Anne Frank, of course, is the Jewish teenager who died in a Nazi death camp along with her entire family—save her father, Otto, who returned to where they had hidden for part of World War II and was handed the diary his daughter kept while they were in hiding.

Otto Frank edited the diary and had it published in 1949. It has become a beacon of hope for the world and has been made into plays and films.

Anne Frank would have been 90 on June 12. Instead, she died a few months short of her 16th birthday.

My mother, Mildred Mae Hiester Beidler, would have been 92 on June 4. She lived a long life, dying at the age of 83 in 2011.

Reading more of the details of Anne Frank and her diary—she had an aim to be a writer and her diary shows that she would have stood a great chance of achieving that goal had she lived—left me with some thoughts about potentials unrealized, no matter the length of someone’s life, and how that might practically impact a family’s history.

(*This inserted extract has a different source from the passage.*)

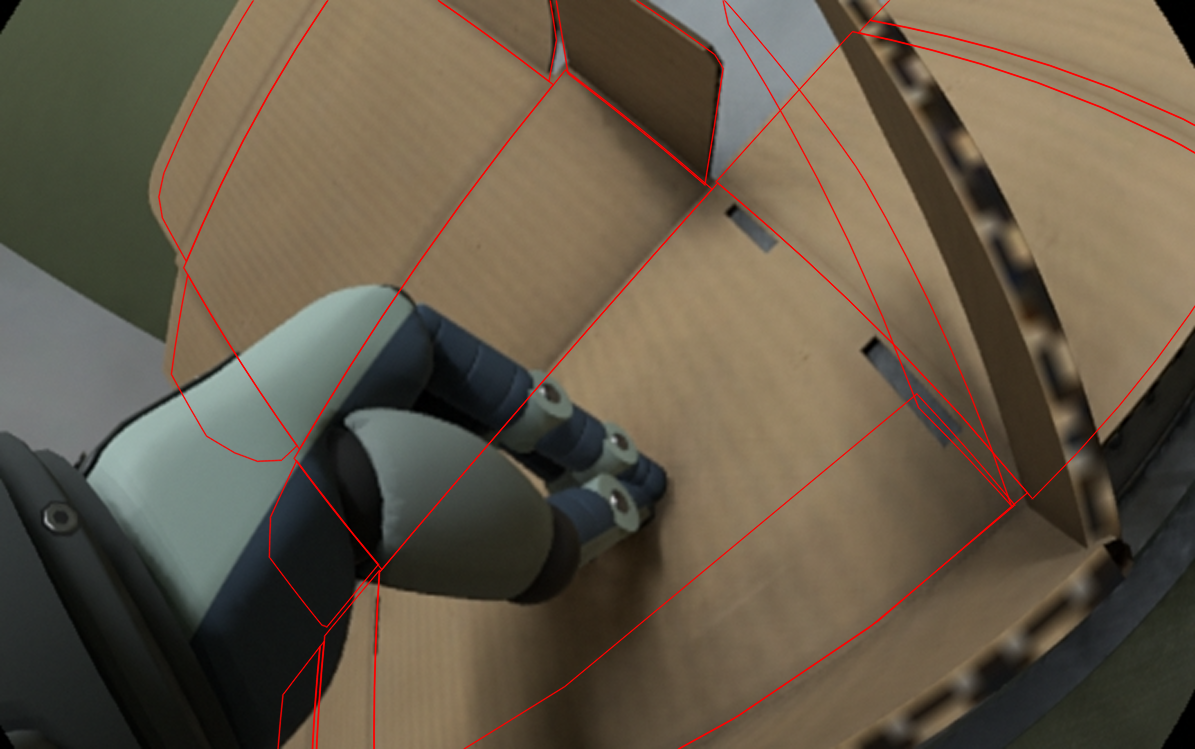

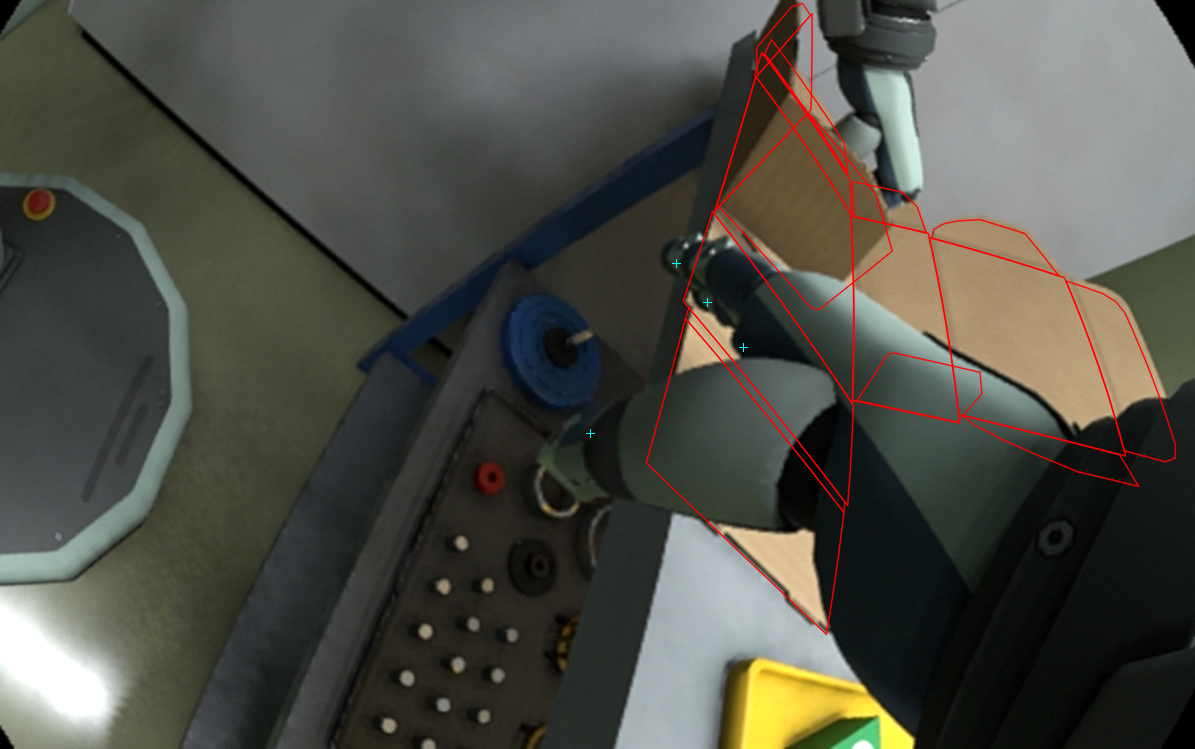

Frank talked candidly about how her once iffy relationships with her mother and sister became close as a result of her maturing.

In the case of my mother—who I often called “the smartest woman who never went to college”—transporting her forward in time even a decade would have made it considerably more likely that she would have pursued higher education.

And if that had been the case, would she still have chosen to marry my father, Richard Lee Beidler, a farmhand-turned-steelworker with a ninth-grade education?

And if she didn’t marry my father … well, I’ll just let those obvious implications hang in the wind.

And then there’s that question of what “living up to potential” really means. My mother, I believe, was fairly happy with how her life turned out. In addition to being a bookkeeper in a bank before becoming a mother—and then a part-time church secretary beginning when I was a teenager—she served as a township auditor and spent some 50 years in leadership roles in her church without making an enemy.

Despite the gamut of emotions caused by learning more about Frank and thinking in turn about my mother, I come back to one of the most famous (and hopeful!) lines in the Anne Frank diary: “I keep my ideals, because in spite of everything I still believe that people are really good at heart.”

It’s a line that never fails to bring mist to my eyes.